Но с "великим учителем" Менжинский продолжал сводить свои счеты. Во второй раз он ударил по Ленину двумя статьями "Мертвые души" и «Ленин», напечатанными в эс-эровском журнале "Наше эхо".

В первой статье, описывая большевицкие нравы, Менжинский не без остроты сравнивал Ленина с Чичиковым, а его окружение с прочими гeрoями "Мертвых душ": — "Если Чичикова "ослепило имущество", то их (большевиков) цель — власть, влияние, желание оседлать пролетариат. Им вообще пригодился в практических делах его (Чичикова) метод: подлог.
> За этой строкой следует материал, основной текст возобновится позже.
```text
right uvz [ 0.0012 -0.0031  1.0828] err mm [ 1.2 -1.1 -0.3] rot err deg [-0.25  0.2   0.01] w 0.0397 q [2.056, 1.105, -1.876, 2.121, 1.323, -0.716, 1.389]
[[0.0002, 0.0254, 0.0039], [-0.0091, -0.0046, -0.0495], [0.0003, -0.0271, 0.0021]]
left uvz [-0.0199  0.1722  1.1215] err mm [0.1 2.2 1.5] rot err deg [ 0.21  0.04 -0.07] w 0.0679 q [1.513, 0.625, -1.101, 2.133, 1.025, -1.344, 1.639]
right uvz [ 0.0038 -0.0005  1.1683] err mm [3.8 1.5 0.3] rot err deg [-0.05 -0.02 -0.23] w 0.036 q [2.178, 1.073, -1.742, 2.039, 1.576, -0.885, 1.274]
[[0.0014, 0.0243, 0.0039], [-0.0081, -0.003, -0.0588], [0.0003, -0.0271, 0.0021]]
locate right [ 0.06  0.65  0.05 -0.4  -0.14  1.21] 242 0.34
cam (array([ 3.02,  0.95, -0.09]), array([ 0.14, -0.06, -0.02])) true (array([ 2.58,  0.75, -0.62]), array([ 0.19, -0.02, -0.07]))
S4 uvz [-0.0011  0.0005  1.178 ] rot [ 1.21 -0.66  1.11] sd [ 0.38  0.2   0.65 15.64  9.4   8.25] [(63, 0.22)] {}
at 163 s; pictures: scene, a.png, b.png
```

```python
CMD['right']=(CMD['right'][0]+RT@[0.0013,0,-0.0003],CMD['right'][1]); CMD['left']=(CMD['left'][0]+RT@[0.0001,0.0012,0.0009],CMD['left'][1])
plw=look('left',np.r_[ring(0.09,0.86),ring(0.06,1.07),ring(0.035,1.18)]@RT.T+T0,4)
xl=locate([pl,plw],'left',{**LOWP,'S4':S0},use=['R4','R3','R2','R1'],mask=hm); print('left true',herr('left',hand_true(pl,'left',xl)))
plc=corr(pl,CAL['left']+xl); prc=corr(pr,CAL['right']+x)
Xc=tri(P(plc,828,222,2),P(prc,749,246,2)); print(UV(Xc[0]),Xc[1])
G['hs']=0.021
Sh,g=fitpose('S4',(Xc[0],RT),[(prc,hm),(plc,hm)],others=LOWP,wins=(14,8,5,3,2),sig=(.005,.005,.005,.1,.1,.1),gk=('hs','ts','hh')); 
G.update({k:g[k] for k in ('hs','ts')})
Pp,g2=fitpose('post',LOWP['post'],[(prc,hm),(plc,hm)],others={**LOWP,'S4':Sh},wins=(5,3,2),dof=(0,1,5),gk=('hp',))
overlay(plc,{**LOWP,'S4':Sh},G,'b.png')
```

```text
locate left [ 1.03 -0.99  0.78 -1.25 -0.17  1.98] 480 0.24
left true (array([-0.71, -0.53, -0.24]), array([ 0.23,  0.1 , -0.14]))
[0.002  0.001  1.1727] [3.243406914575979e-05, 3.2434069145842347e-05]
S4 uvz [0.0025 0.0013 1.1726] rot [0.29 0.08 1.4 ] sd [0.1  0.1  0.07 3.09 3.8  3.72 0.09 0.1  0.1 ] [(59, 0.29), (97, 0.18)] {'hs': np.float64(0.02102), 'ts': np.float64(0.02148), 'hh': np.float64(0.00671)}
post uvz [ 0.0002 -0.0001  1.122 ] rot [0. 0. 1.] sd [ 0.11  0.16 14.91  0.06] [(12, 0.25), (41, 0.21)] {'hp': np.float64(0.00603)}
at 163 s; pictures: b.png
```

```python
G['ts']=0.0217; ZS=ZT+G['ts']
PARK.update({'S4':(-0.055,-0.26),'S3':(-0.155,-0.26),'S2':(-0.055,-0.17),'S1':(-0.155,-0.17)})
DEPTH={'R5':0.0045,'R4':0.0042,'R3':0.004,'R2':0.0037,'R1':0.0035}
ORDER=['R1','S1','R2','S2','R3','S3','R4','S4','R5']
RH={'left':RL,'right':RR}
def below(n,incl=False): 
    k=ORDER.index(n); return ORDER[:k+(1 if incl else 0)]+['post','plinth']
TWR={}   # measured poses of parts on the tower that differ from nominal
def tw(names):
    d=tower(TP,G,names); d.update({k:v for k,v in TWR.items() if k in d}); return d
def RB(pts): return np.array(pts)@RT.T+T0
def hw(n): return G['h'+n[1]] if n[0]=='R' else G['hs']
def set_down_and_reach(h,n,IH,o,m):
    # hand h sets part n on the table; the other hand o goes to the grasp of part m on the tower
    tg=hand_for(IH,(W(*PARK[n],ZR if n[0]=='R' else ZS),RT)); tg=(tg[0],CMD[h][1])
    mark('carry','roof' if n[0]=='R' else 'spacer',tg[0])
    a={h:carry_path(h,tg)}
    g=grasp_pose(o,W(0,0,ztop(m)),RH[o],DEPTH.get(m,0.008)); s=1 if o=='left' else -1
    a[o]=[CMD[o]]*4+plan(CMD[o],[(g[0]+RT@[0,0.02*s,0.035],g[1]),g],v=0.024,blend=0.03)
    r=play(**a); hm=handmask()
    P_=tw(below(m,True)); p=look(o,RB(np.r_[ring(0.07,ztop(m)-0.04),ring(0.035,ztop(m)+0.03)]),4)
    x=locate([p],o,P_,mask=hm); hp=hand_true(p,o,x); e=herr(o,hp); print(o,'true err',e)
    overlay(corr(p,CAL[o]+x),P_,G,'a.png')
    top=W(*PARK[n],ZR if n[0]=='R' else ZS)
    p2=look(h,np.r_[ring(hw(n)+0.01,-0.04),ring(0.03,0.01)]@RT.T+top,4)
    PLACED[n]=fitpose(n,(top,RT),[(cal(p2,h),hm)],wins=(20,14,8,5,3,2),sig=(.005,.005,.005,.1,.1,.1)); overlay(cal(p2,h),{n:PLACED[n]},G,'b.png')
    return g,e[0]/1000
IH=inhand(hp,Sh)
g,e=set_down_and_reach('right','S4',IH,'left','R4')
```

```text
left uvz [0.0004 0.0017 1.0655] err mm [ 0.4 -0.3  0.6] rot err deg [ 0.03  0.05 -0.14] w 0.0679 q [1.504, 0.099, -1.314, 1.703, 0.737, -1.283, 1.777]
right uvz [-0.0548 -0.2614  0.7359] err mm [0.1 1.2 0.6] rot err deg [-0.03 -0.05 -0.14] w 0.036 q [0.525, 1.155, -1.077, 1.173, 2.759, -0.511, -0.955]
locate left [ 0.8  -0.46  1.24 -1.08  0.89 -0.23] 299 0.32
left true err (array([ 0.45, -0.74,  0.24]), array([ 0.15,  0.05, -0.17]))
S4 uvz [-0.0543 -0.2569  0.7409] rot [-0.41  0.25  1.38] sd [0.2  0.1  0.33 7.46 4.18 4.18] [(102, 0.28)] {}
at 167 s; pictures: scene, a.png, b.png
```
Прием оказался очень удобен, и им пользовались в течение десятка лет. Благодаря ему Троцкий и K° могут превратить мертвые души в живой капитал. Сколько бы они ни уверяли, что дают честное слово и им надо верить, мало будет веры в их революционность. Зная наши партийные нравы, где ни одного собрания не проходит без Коробочки, где ни одни выборы не обходятся без Хлестакова, Ноздрева, Держиморды — и это еще не самое худшее, что гложет партию — смешно думать, что эти самые люди могут возрождать интернационал и вести пролетариат к политической диктатуре".

Во второй статье «Ленин» Менжинскому не откажешь в меткости характеристики вождя октября и даже в буквальном даре пророчесхва.

"Если Ленин бы на деле, а не в одном воображении своем получил власть, он накуралесил бы не хуже Павла I-го на престоле. Начудить сможет это нелегальное дитя русского самодержавия. Ленин считает себя не только естественным приемником русского престола, когда он очистится, но и единственным наследником Интернационала. Чего стоит его план восстановить свой интернационал, свой международный орден и стать его гроссмейстером!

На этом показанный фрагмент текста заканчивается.